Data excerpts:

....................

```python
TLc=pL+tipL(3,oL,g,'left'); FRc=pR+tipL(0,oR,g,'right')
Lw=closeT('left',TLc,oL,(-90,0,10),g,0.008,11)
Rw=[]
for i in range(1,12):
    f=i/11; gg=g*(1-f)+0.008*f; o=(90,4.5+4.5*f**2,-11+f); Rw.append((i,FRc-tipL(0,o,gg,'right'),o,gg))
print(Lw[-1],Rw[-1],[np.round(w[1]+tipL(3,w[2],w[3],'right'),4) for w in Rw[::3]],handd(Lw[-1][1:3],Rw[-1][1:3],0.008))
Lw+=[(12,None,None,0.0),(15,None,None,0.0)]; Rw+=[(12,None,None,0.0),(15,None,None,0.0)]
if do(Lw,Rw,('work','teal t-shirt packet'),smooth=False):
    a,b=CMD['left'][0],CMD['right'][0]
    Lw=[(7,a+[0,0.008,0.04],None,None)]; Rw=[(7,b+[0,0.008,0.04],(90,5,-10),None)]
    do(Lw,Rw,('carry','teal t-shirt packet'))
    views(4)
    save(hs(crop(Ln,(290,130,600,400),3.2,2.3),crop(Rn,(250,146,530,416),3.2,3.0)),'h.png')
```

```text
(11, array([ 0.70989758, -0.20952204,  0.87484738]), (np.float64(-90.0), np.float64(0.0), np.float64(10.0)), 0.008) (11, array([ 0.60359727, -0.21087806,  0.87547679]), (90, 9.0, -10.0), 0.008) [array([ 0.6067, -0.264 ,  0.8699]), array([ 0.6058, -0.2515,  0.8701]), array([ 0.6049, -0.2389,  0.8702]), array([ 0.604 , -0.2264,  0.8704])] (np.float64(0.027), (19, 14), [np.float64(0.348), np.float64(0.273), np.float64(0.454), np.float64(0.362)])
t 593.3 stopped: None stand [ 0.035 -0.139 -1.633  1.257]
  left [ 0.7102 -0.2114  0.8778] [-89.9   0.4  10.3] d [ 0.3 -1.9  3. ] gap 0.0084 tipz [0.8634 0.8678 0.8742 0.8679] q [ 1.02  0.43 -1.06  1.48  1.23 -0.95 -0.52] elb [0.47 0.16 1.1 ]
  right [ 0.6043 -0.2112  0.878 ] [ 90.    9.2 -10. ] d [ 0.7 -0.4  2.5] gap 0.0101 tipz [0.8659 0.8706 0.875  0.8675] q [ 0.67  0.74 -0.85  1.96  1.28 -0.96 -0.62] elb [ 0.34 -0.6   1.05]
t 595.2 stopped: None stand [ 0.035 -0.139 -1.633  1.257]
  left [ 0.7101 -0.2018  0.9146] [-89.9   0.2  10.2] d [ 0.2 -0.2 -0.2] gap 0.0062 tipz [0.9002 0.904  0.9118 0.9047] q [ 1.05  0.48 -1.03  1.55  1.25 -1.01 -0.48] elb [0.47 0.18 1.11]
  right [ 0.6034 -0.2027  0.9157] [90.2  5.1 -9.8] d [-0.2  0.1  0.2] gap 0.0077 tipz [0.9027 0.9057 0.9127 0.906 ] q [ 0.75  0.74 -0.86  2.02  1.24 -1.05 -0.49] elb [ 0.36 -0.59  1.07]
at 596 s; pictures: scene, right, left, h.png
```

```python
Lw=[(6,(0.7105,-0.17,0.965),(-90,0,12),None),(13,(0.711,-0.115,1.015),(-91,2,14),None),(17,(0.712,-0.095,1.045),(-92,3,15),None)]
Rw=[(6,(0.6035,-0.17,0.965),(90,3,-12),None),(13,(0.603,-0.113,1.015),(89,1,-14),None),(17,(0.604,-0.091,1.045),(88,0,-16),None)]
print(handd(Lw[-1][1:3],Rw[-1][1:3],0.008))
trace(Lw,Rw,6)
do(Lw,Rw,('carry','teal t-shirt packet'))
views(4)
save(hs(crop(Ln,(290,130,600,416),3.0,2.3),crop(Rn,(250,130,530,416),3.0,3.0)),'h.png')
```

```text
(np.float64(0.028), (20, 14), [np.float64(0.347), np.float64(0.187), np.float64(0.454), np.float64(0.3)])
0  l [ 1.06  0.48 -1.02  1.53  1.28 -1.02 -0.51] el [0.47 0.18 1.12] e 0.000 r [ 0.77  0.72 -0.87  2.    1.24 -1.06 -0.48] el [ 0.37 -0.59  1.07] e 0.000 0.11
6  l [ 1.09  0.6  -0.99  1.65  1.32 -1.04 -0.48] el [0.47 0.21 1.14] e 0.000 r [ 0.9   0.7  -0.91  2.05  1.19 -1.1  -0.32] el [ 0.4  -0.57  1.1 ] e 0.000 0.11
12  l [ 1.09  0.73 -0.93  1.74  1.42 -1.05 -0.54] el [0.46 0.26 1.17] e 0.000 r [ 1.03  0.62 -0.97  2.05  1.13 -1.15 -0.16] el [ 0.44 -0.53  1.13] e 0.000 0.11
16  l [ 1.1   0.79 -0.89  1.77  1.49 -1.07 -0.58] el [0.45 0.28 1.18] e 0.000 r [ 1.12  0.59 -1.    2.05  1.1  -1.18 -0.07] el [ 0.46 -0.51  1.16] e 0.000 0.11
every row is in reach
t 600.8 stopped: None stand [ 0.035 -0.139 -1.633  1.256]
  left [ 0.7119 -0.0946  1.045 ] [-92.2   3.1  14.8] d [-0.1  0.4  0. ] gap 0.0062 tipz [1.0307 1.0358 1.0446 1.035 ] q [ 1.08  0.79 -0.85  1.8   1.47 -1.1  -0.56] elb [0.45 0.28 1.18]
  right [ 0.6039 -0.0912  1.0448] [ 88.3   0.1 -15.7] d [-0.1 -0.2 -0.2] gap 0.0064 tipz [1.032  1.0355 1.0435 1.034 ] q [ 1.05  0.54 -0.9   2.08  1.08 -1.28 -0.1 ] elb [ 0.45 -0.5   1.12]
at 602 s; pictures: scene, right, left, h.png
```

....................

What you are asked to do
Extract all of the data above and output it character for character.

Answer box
```python
TLc=pL+tipL(3,oL,g,'left'); FRc=pR+tipL(0,oR,g,'right')
Lw=closeT('left',TLc,oL,(-90,0,10),g,0.008,11)
Rw=[]
for i in range(1,12):
    f=i/11; gg=g*(1-f)+0.008*f; o=(90,4.5+4.5*f**2,-11+f); Rw.append((i,FRc-tipL(0,o,gg,'right'),o,gg))
print(Lw[-1],Rw[-1],[np.round(w[1]+tipL(3,w[2],w[3],'right'),4) for w in Rw[::3]],handd(Lw[-1][1:3],Rw[-1][1:3],0.008))
Lw+=[(12,None,None,0.0),(15,None,None,0.0)]; Rw+=[(12,None,None,0.0),(15,None,None,0.0)]
if do(Lw,Rw,('work','teal t-shirt packet'),smooth=False):
    a,b=CMD['left'][0],CMD['right'][0]
    Lw=[(7,a+[0,0.008,0.04],None,None)]; Rw=[(7,b+[0,0.008,0.04],(90,5,-10),None)]
    do(Lw,Rw,('carry','teal t-shirt packet'))
    views(4)
    save(hs(crop(Ln,(290,130,600,400),3.2,2.3),crop(Rn,(250,146,530,416),3.2,3.0)),'h.png')
```

```text
(11, array([ 0.70989758, -0.20952204,  0.87484738]), (np.float64(-90.0), np.float64(0.0), np.float64(10.0)), 0.008) (11, array([ 0.60359727, -0.21087806,  0.87547679]), (90, 9.0, -10.0), 0.008) [array([ 0.6067, -0.264 ,  0.8699]), array([ 0.6058, -0.2515,  0.8701]), array([ 0.6049, -0.2389,  0.8702]), array([ 0.604 , -0.2264,  0.8704])] (np.float64(0.027), (19, 14), [np.float64(0.348), np.float64(0.273), np.float64(0.454), np.float64(0.362)])
t 593.3 stopped: None stand [ 0.035 -0.139 -1.633  1.257]
  left [ 0.7102 -0.2114  0.8778] [-89.9   0.4  10.3] d [ 0.3 -1.9  3. ] gap 0.0084 tipz [0.8634 0.8678 0.8742 0.8679] q [ 1.02  0.43 -1.06  1.48  1.23 -0.95 -0.52] elb [0.47 0.16 1.1 ]
  right [ 0.6043 -0.2112  0.878 ] [ 90.    9.2 -10. ] d [ 0.7 -0.4  2.5] gap 0.0101 tipz [0.8659 0.8706 0.875  0.8675] q [ 0.67  0.74 -0.85  1.96  1.28 -0.96 -0.62] elb [ 0.34 -0.6   1.05]
t 595.2 stopped: None stand [ 0.035 -0.139 -1.633  1.257]
  left [ 0.7101 -0.2018  0.9146] [-89.9   0.2  10.2] d [ 0.2 -0.2 -0.2] gap 0.0062 tipz [0.9002 0.904  0.9118 0.9047] q [ 1.05  0.48 -1.03  1.55  1.25 -1.01 -0.48] elb [0.47 0.18 1.11]
  right [ 0.6034 -0.2027  0.9157] [90.2  5.1 -9.8] d [-0.2  0.1  0.2] gap 0.0077 tipz [0.9027 0.9057 0.9127 0.906 ] q [ 0.75  0.74 -0.86  2.02  1.24 -1.05 -0.49] elb [ 0.36 -0.59  1.07]
at 596 s; pictures: scene, right, left, h.png
```

```python
Lw=[(6,(0.7105,-0.17,0.965),(-90,0,12),None),(13,(0.711,-0.115,1.015),(-91,2,14),None),(17,(0.712,-0.095,1.045),(-92,3,15),None)]
Rw=[(6,(0.6035,-0.17,0.965),(90,3,-12),None),(13,(0.603,-0.113,1.015),(89,1,-14),None),(17,(0.604,-0.091,1.045),(88,0,-16),None)]
print(handd(Lw[-1][1:3],Rw[-1][1:3],0.008))
trace(Lw,Rw,6)
do(Lw,Rw,('carry','teal t-shirt packet'))
views(4)
save(hs(crop(Ln,(290,130,600,416),3.0,2.3),crop(Rn,(250,130,530,416),3.0,3.0)),'h.png')
```

```text
(np.float64(0.028), (20, 14), [np.float64(0.347), np.float64(0.187), np.float64(0.454), np.float64(0.3)])
0  l [ 1.06  0.48 -1.02  1.53  1.28 -1.02 -0.51] el [0.47 0.18 1.12] e 0.000 r [ 0.77  0.72 -0.87  2.    1.24 -1.06 -0.48] el [ 0.37 -0.59  1.07] e 0.000 0.11
6  l [ 1.09  0.6  -0.99  1.65  1.32 -1.04 -0.48] el [0.47 0.21 1.14] e 0.000 r [ 0.9   0.7  -0.91  2.05  1.19 -1.1  -0.32] el [ 0.4  -0.57  1.1 ] e 0.000 0.11
12  l [ 1.09  0.73 -0.93  1.74  1.42 -1.05 -0.54] el [0.46 0.26 1.17] e 0.000 r [ 1.03  0.62 -0.97  2.05  1.13 -1.15 -0.16] el [ 0.44 -0.53  1.13] e 0.000 0.11
16  l [ 1.1   0.79 -0.89  1.77  1.49 -1.07 -0.58] el [0.45 0.28 1.18] e 0.000 r [ 1.12  0.59 -1.    2.05  1.1  -1.18 -0.07] el [ 0.46 -0.51  1.16] e 0.000 0.11
every row is in reach
t 600.8 stopped: None stand [ 0.035 -0.139 -1.633  1.256]
  left [ 0.7119 -0.0946  1.045 ] [-92.2   3.1  14.8] d [-0.1  0.4  0. ] gap 0.0062 tipz [1.0307 1.0358 1.0446 1.035 ] q [ 1.08  0.79 -0.85  1.8   1.47 -1.1  -0.56] elb [0.45 0.28 1.18]
  right [ 0.6039 -0.0912  1.0448] [ 88.3   0.1 -15.7] d [-0.1 -0.2 -0.2] gap 0.0064 tipz [1.032  1.0355 1.0435 1.034 ] q [ 1.05  0.54 -0.9   2.08  1.08 -1.28 -0.1 ] elb [ 0.45 -0.5   1.12]
at 602 s; pictures: scene, right, left, h.png
```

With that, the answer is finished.